Desde 1855 funcionaba el Hospital de Caridad (hoy Hospital Provincial Rosario); hacia 1904 abría el primer sanatorio privado de la ciudad mientras las comunidades extranjeras organizaban servicios de ayuda mutua y atención médica que darían origen al Hospital Español, al Italiano y a la Enfermería Anglo Alemana, entre otros establecimientos de salud. La asistencia se completaba con el Asilo de Mendigos, el de Huérfanos, el Maternal y el Hogar de Marineros.
Muy cerca ya del centenario de la Revolución de Mayo, el 18 de abril de 1910, el inquieto Cornelio Casablanca propuso, ante sus consocios del Jockey Club, que la ciudad celebrara la fiesta cívica "con algo más que actos, procesiones y fuegos artificiales". Y lanzó la idea de construir por suscripción pública un hospital de avanzada. Juan Alvarez anota que pocos días después, el 6 de mayo, los promotores habían reunido 420.000 pesos. En cuestión de horas la suma creció a 740.000 y luego a un millón 650 mil pesos. Rosario tendría su Hospital del Centenario.
El grupo fundador orientó su iniciativa hacia la construcción de un hospital escuela vinculado con una facultad de Medicina, en línea con varios proyectos de creación de una universidad local como los que empujaban Lisandro de la Torre, Luis Laporte, Luis González, Joaquín V. González y Jorge Raúl Rodríguez.
Tras el éxito categórico de la suscripción popular llegaron los aportes del Estado: la Municipalidad entregó las cuatro manzanas que, entre las calles Santa Fe, Urquiza, Suipacha y Vera Mujica, ocuparían los edificios; la Nación y la provincia dispusieron subsidios complementarios.
Muchos rosarinos trabajaron gratis: el médico Tomás Varsi y el arquitecto René Barbá se encargaron del proyecto general, del diseño y de los planos; un grupo de contadores manejaba los fondos y los números mientras numerosos abogados y escribanos redactaban estatutos y reglamentos. Ninguno cobró un peso.

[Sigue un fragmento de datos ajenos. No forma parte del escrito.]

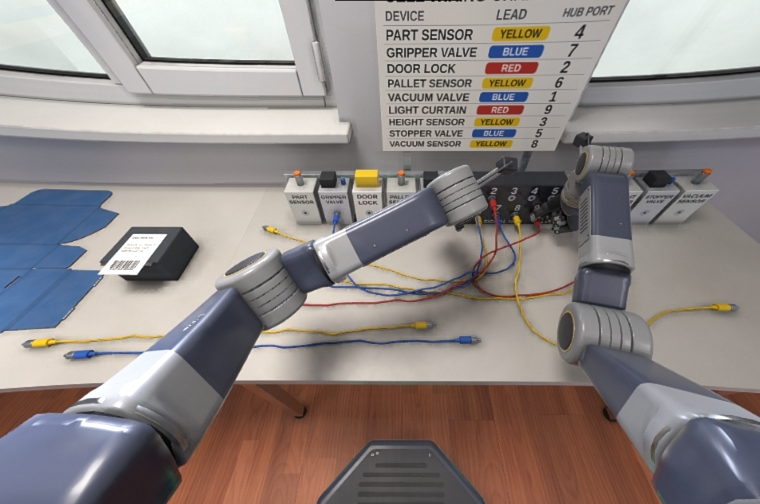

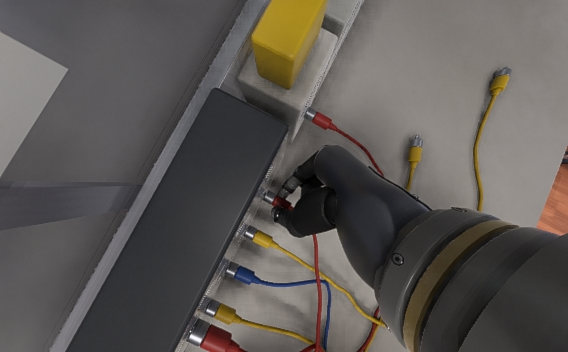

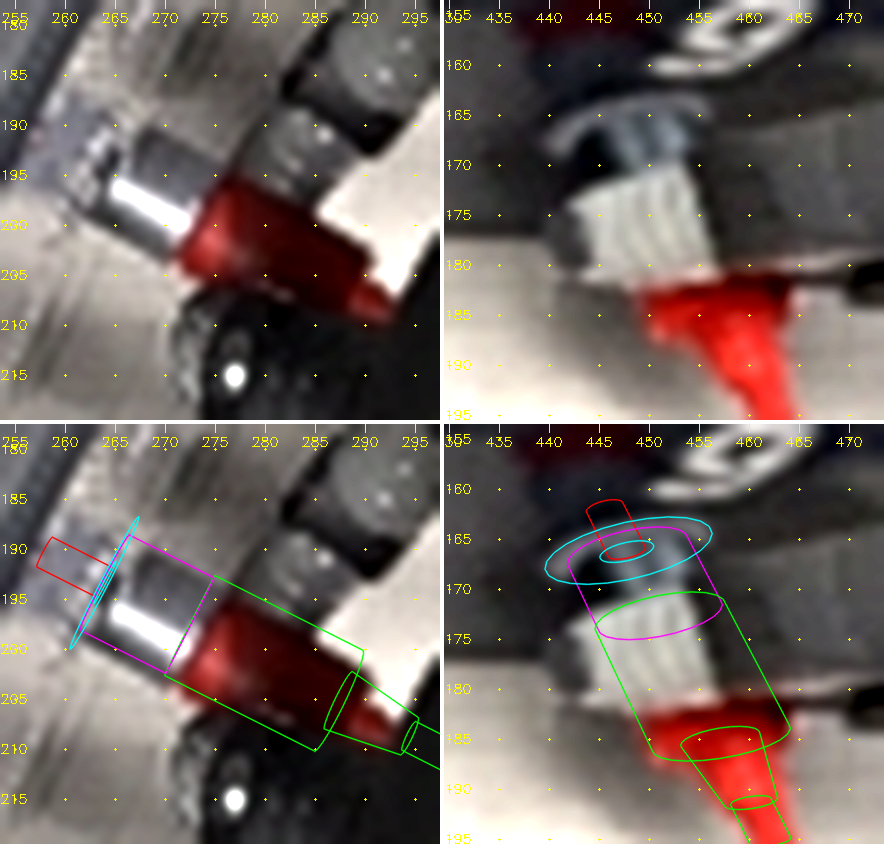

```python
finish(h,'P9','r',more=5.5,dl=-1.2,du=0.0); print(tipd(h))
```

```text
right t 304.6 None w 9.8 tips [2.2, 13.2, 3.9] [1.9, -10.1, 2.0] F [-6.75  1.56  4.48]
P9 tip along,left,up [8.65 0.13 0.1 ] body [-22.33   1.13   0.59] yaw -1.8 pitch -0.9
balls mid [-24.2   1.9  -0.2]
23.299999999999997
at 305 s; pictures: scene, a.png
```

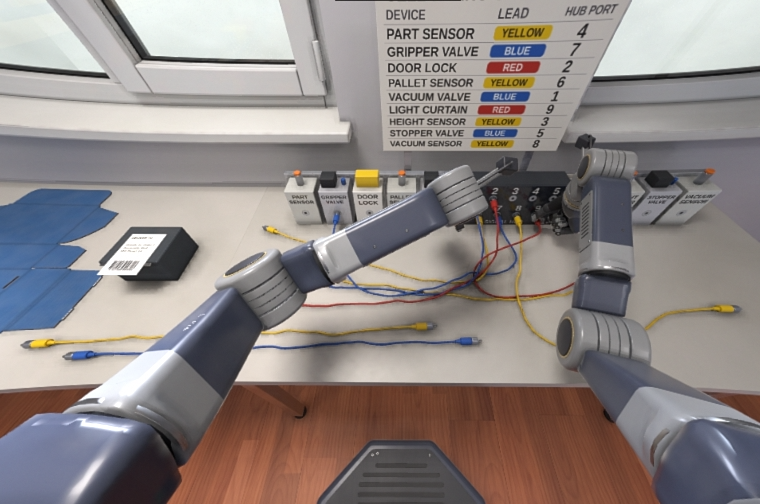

Las tareas de construcción comenzaron en 1913; aunque la Primera Guerra Mundial causó turbulencias económicas y financieras que entorpecieron los trabajos. Gran parte de las estructuras del hospital estaban en pie cuando, en 1919, el Gobierno creó la Universidad Nacional del Litoral y el Centenario pasó a ser escuela de la flamante Facultad de Medicina.
Promediada la década de 1920, un legado del médico Adolfo Rueda sirvió para terminar las obras.
Ya por los años 60, la infraestructura del hospital se deterioró notablemente, por lo que fue necesario refaccionarlo. Fue así que en 1965 se realizó un Plan Director que contó con distintas etapas y la remodelación se puso en marcha a principios de la década del 70. Y en los años siguientes, el aspecto de la fachada original cambió notablemente.
En 1980, la última dictadura traspasó el Centenario a la jurisdicción provincial. Hoy, en su sitio como desde el primer día pero con presupuesto menguado y medios técnicos escasos, muchas veces desbordado por la demanda acuciante de una sociedad atravesada por el desempleo y la miseria, el viejo hospital enseña y cura, empecinado.